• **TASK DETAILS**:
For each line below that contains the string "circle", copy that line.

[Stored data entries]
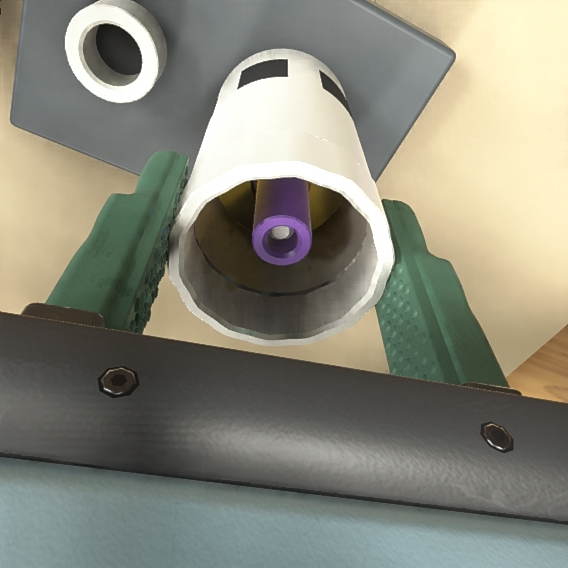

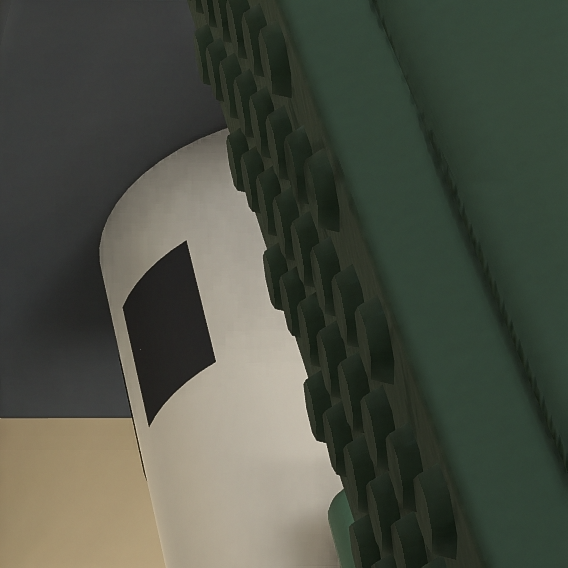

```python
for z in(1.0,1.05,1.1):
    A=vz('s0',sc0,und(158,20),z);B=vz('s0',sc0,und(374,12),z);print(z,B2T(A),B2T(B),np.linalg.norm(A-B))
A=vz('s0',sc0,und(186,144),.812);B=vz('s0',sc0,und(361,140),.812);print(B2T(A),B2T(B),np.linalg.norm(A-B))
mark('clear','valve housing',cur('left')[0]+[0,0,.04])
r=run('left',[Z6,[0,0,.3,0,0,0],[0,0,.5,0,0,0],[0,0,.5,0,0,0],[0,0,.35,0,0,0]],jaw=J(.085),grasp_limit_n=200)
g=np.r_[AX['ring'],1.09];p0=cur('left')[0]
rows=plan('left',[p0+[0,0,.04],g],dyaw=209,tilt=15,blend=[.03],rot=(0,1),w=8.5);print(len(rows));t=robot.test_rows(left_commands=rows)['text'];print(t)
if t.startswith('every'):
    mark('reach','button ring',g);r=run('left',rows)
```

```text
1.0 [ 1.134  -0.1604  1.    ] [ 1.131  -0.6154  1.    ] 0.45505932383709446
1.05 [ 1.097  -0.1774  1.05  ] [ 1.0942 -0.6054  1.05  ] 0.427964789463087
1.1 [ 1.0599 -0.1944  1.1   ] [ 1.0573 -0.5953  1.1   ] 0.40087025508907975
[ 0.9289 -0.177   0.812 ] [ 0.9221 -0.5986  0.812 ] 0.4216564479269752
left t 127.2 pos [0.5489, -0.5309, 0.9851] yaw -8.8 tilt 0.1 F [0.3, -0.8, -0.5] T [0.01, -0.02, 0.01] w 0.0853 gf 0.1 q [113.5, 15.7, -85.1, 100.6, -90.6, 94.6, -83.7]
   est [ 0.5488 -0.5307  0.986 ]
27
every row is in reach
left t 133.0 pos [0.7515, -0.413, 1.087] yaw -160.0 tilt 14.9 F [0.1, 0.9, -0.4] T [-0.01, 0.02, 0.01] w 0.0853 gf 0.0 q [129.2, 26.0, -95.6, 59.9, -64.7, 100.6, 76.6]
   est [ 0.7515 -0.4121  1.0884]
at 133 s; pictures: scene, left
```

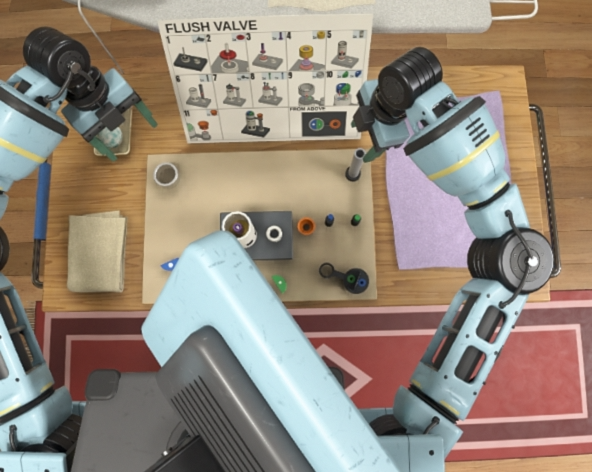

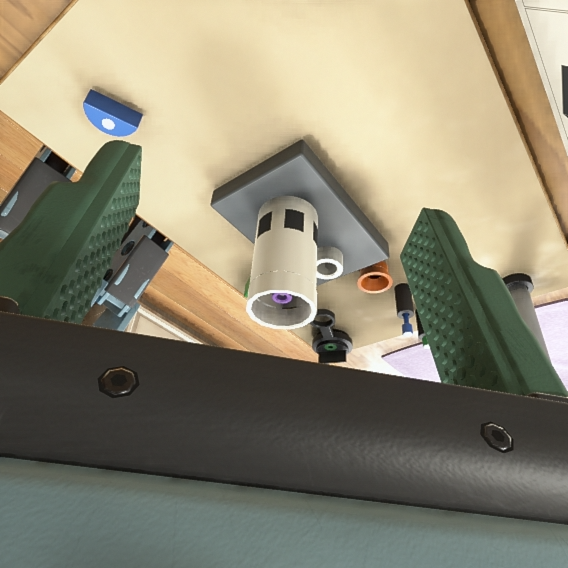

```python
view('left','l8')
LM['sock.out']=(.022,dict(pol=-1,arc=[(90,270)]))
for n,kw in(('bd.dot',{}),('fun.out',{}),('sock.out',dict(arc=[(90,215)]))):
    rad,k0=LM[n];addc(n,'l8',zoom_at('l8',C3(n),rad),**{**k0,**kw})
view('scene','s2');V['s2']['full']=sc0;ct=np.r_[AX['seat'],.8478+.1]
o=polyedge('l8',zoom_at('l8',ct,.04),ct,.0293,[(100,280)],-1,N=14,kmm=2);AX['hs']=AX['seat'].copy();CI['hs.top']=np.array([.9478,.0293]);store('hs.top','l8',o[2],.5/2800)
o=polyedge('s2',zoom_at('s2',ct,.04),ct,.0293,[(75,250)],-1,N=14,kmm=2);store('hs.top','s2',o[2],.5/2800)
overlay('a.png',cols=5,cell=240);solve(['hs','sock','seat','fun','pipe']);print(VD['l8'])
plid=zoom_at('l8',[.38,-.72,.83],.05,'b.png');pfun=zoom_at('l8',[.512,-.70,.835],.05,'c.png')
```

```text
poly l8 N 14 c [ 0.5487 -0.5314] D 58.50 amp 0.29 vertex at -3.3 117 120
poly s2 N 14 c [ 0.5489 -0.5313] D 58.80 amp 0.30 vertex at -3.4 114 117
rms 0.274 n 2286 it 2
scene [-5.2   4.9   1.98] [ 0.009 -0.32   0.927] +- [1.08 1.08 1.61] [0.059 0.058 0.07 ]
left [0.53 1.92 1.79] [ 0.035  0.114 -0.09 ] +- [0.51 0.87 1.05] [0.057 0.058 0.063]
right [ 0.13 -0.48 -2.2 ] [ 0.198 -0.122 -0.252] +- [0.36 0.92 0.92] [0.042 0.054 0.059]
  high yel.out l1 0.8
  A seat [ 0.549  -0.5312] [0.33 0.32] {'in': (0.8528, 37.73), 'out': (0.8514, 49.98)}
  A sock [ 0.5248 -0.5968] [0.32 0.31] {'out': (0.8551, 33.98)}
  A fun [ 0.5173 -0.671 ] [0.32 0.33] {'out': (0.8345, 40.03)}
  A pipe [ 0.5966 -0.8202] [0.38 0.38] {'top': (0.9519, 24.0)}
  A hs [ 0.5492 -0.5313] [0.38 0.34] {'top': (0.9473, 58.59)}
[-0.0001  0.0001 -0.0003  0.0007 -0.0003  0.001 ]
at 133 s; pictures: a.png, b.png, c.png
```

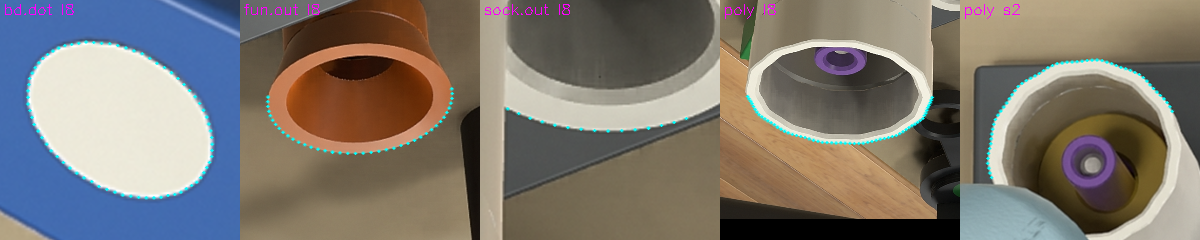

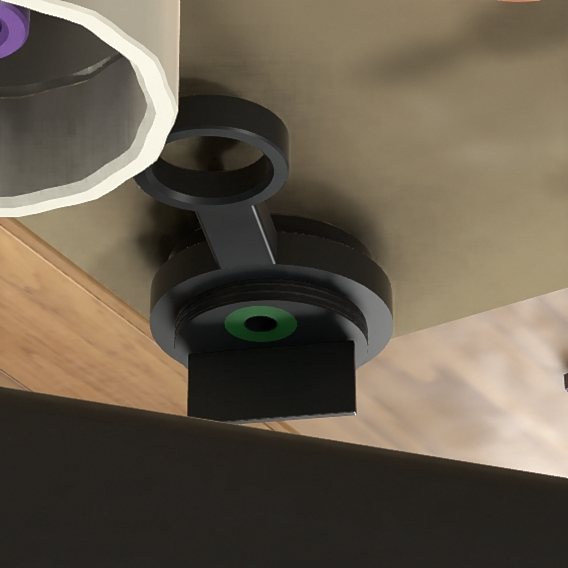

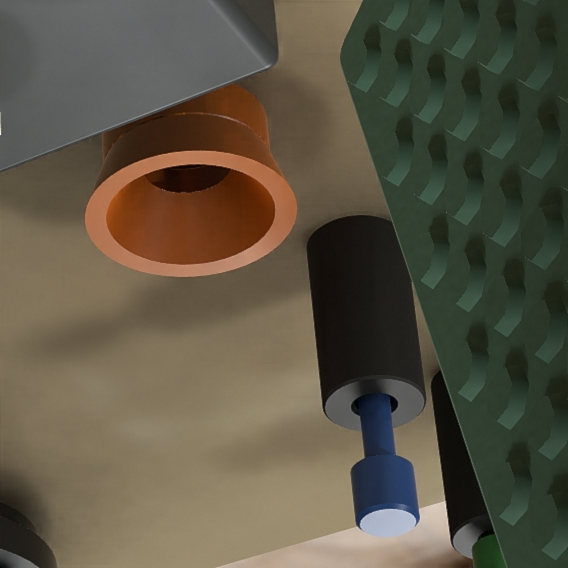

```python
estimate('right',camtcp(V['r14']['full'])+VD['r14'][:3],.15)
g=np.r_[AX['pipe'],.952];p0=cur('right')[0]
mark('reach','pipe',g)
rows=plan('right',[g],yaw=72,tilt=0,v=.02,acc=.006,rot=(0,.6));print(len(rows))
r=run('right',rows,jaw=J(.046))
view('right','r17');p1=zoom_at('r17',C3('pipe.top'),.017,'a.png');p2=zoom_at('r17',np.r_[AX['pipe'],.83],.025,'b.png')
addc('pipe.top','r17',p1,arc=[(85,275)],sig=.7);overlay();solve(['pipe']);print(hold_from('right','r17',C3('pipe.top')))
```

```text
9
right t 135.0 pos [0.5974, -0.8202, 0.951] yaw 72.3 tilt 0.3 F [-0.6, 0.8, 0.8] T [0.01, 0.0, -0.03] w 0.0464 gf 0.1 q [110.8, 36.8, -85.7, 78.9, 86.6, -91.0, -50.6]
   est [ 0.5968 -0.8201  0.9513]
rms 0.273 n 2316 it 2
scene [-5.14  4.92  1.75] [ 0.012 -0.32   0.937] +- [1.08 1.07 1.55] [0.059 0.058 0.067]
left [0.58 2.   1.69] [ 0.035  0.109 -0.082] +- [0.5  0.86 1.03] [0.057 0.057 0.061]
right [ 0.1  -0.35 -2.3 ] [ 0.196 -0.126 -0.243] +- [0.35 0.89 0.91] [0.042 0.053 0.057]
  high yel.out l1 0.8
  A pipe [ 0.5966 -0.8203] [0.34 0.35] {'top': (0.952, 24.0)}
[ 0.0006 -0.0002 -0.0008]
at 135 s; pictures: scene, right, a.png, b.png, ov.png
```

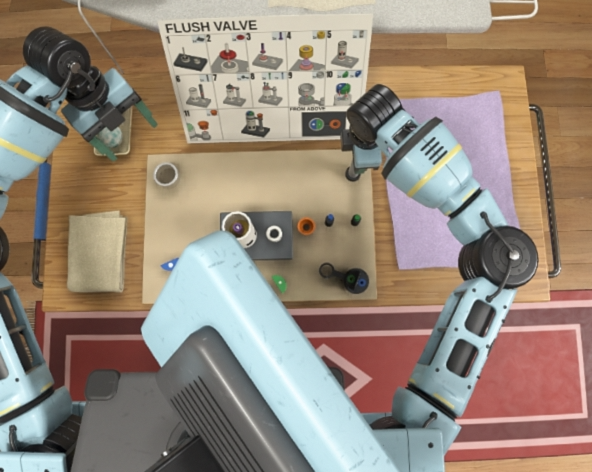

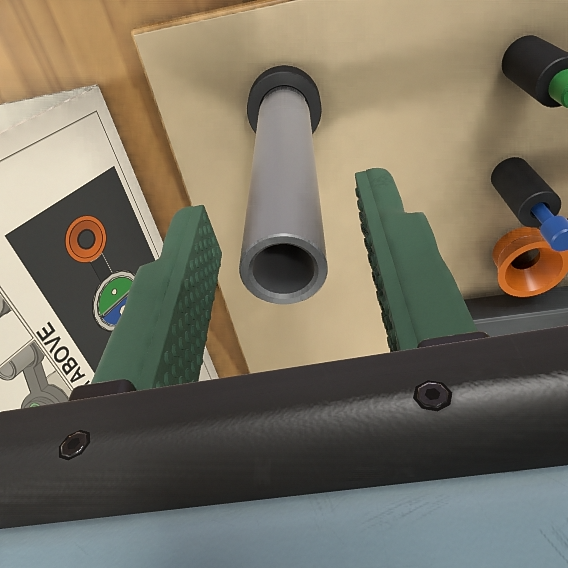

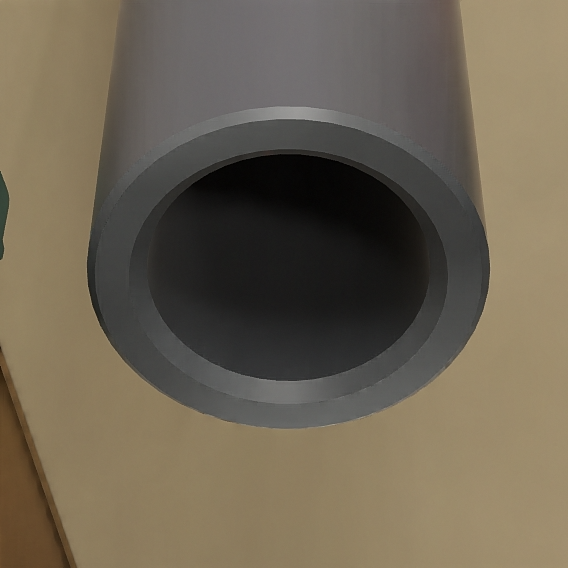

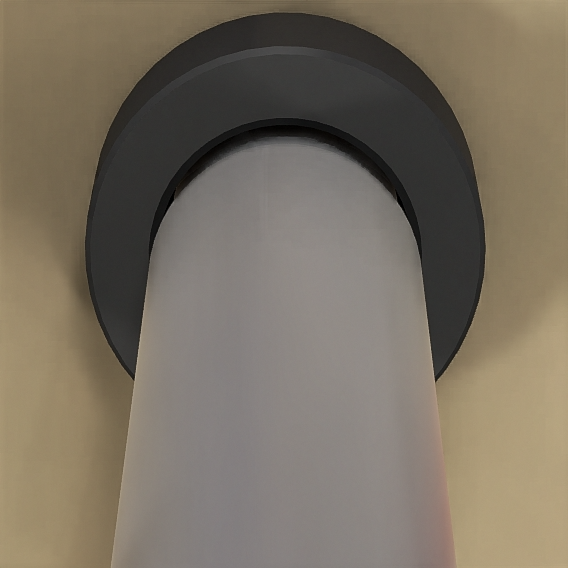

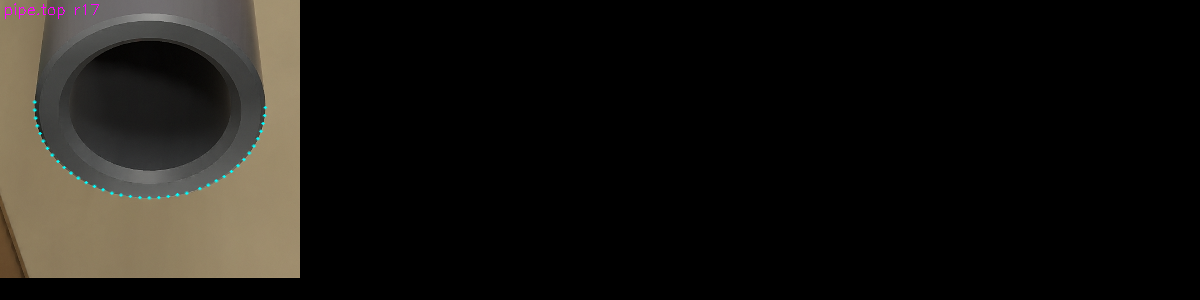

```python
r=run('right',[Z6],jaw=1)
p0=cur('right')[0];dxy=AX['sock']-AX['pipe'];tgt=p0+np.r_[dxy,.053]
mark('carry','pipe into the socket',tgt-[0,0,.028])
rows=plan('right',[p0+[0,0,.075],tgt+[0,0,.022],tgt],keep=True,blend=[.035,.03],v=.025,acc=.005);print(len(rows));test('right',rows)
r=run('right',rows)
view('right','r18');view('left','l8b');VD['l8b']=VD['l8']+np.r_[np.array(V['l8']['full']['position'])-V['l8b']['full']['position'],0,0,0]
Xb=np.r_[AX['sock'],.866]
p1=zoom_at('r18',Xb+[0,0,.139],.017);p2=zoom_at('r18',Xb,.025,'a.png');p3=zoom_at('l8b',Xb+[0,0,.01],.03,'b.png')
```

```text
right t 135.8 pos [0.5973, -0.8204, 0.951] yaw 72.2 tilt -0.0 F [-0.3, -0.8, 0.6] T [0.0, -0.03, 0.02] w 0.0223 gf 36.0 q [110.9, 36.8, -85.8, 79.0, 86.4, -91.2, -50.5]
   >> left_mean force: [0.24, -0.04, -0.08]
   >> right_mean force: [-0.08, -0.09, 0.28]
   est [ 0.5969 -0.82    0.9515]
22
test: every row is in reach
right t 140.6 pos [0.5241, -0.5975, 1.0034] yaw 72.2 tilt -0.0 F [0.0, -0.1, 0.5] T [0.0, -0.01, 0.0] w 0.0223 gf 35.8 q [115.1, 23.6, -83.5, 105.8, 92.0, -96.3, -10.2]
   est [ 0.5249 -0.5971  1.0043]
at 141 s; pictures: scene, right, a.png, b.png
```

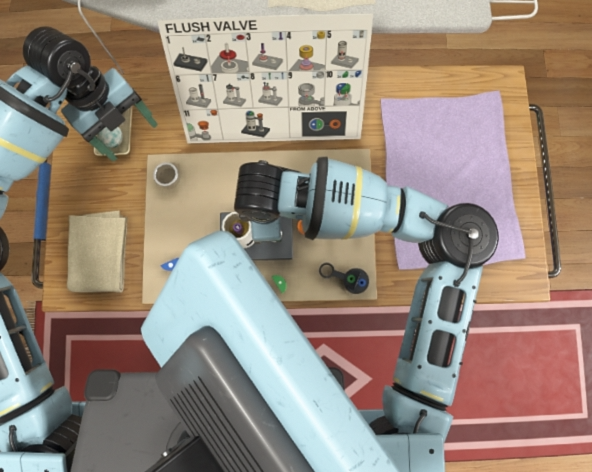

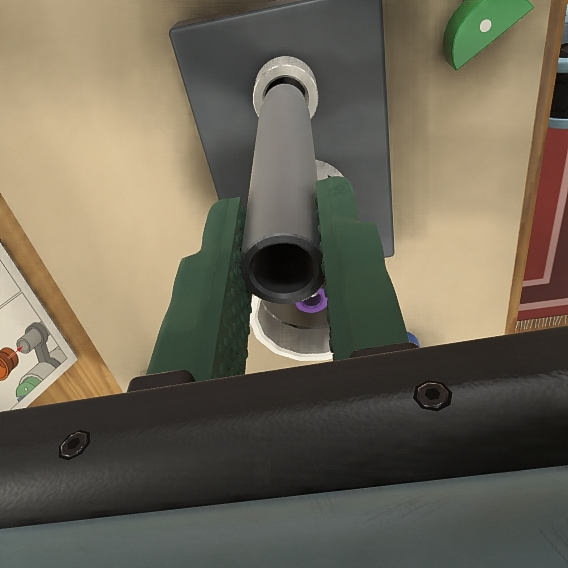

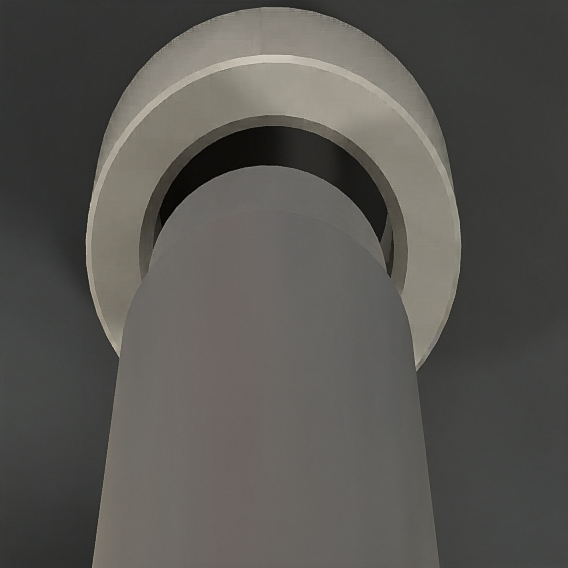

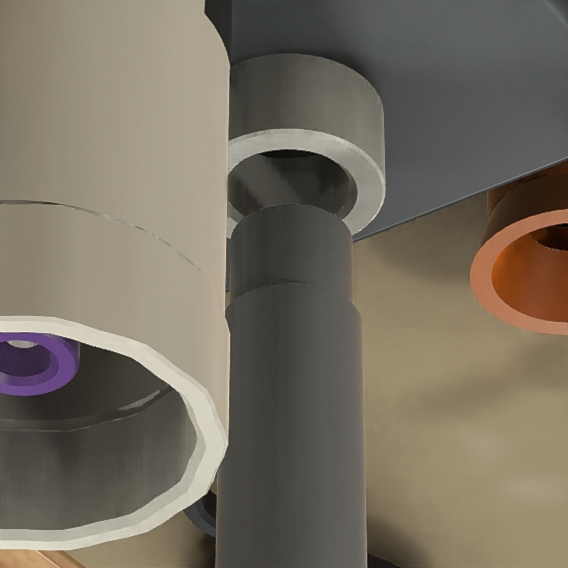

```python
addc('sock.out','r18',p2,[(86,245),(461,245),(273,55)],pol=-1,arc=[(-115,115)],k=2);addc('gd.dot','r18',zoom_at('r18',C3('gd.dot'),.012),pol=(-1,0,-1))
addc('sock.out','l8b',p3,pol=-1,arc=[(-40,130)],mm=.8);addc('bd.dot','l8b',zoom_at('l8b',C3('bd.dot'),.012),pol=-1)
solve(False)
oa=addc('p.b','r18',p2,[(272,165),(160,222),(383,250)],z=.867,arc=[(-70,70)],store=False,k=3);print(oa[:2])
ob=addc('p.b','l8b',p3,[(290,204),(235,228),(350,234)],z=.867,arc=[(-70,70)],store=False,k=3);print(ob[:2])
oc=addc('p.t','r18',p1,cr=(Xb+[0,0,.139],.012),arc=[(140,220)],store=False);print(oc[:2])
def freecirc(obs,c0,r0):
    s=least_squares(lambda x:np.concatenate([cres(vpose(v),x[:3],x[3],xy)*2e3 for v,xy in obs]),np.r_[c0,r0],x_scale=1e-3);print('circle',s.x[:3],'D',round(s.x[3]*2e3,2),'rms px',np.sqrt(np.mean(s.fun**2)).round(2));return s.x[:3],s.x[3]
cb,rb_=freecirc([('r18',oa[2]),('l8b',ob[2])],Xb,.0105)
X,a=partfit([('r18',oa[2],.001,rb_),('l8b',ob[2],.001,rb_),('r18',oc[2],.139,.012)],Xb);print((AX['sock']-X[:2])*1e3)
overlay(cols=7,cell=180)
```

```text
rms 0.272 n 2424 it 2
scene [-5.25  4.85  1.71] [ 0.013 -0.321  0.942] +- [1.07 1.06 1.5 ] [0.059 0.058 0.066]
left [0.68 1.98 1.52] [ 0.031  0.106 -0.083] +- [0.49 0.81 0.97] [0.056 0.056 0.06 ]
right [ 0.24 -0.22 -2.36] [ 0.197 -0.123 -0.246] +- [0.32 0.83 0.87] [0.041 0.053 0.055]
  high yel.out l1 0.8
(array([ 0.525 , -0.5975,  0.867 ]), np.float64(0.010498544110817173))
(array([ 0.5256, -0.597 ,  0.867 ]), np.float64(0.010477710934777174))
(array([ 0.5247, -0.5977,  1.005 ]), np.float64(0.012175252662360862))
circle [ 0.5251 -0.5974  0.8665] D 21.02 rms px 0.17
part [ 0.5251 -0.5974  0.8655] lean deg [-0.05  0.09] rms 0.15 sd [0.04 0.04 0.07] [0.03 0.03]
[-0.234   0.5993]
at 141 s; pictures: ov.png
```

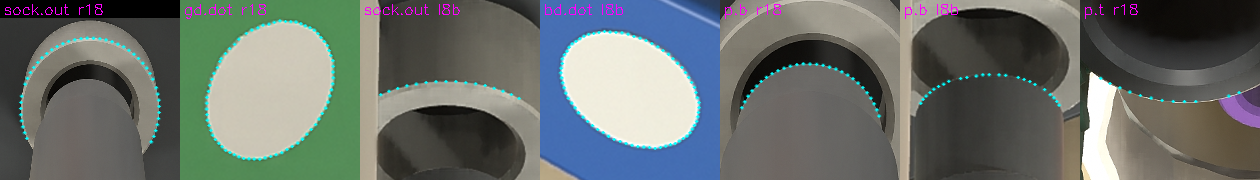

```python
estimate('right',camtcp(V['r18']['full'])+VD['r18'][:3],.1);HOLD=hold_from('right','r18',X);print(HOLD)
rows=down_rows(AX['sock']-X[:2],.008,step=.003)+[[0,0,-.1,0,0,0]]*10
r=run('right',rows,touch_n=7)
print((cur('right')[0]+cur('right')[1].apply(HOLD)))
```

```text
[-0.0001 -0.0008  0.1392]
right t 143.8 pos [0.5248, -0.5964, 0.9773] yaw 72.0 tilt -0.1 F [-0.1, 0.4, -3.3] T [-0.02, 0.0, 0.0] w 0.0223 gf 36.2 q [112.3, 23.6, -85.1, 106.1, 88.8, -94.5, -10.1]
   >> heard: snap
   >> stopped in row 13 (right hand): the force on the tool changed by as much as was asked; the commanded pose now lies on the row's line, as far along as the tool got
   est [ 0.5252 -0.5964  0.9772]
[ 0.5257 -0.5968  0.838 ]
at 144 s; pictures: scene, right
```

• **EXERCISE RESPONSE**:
    s=least_squares(lambda x:np.concatenate([cres(vpose(v),x[:3],x[3],xy)*2e3 for v,xy in obs]),np.r_[c0,r0],x_scale=1e-3);print('circle',s.x[:3],'D',round(s.x[3]*2e3,2),'rms px',np.sqrt(np.mean(s.fun**2)).round(2));return s.x[:3],s.x[3]
circle [ 0.5251 -0.5974  0.8665] D 21.02 rms px 0.17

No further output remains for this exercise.